His cell phone has been broken and turned off for quite a while (the 911 feature still worked) and he refuses to have a new one, even if we pick up the cost. He doesn’t trust them and thinks we will track him or something plus he doesn’t like the incessant calls and texts from his parents. Mom promised to not call him unless he called first and told him he could block the number or just use e mail to communicate but he flat out refused. One issue is that he checks his bank balance daily at an ATM (mom puts small amounts in for food etc.) but these inquiries are $3 a pop and deducted as soon as there is a deposit. The monthly cost is double the cost of a phone and balance checks via the net are free. He has not internet at home, just over the air TV. She told him “O.K., no phone? Stop making the balance checks or the money will stop.” He got a little pissed called this an ultimatum. This ultimatum stuff is big with him but mom said, “If that’s what you want to call it -yes.” We’ll see.

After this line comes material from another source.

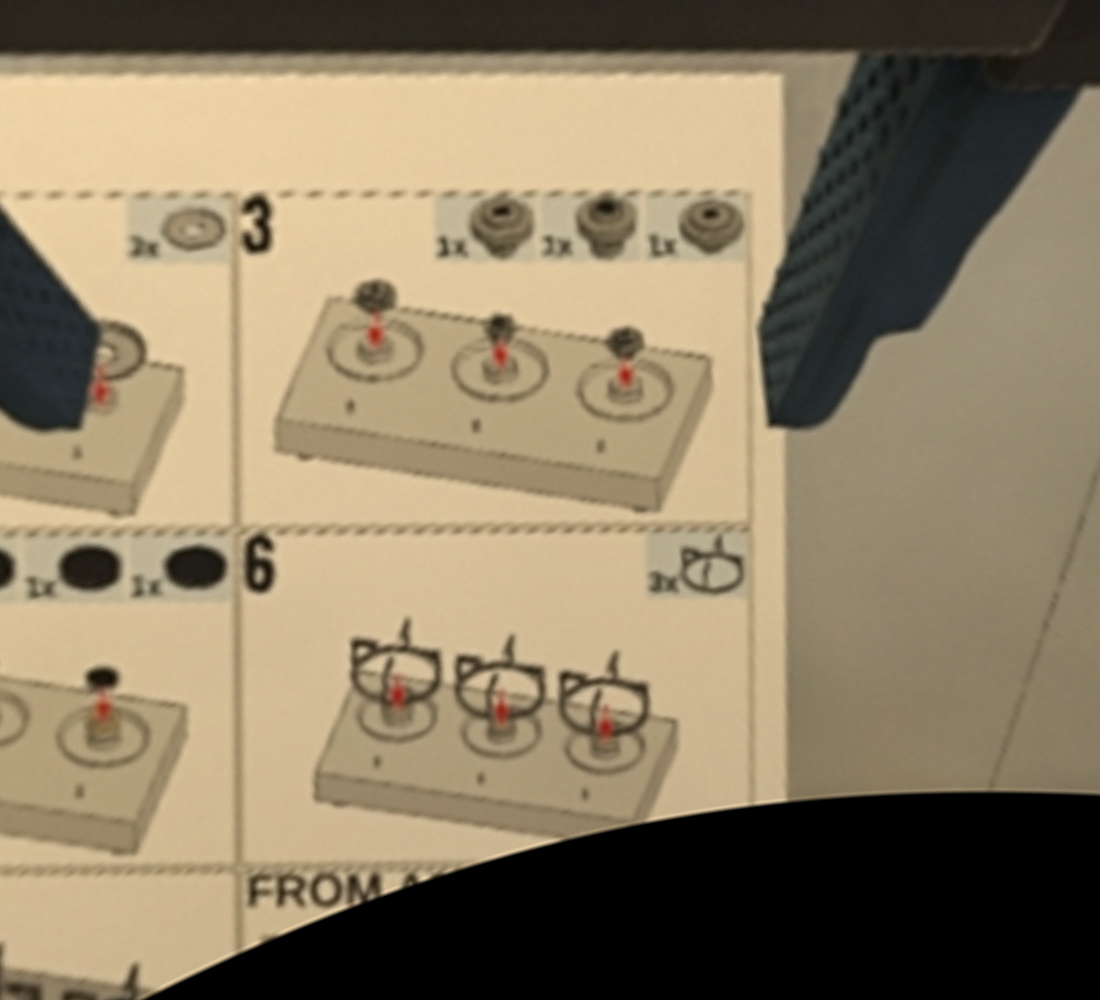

We did accomplish a fair amount otherwise - getting his license replaced, applying for free medical care at the local clinic (almost completed, but he has to go back Monday with some missing paperwork. He says he will but its a coin toss.) and a few other things. We looked into medical marijuana, which he swears works better than any medicine he has ever taken and got the ball rolling in that area - just in case. Not bad for 8 hours but now there is no way to contact him until his dad gets back in two weeks.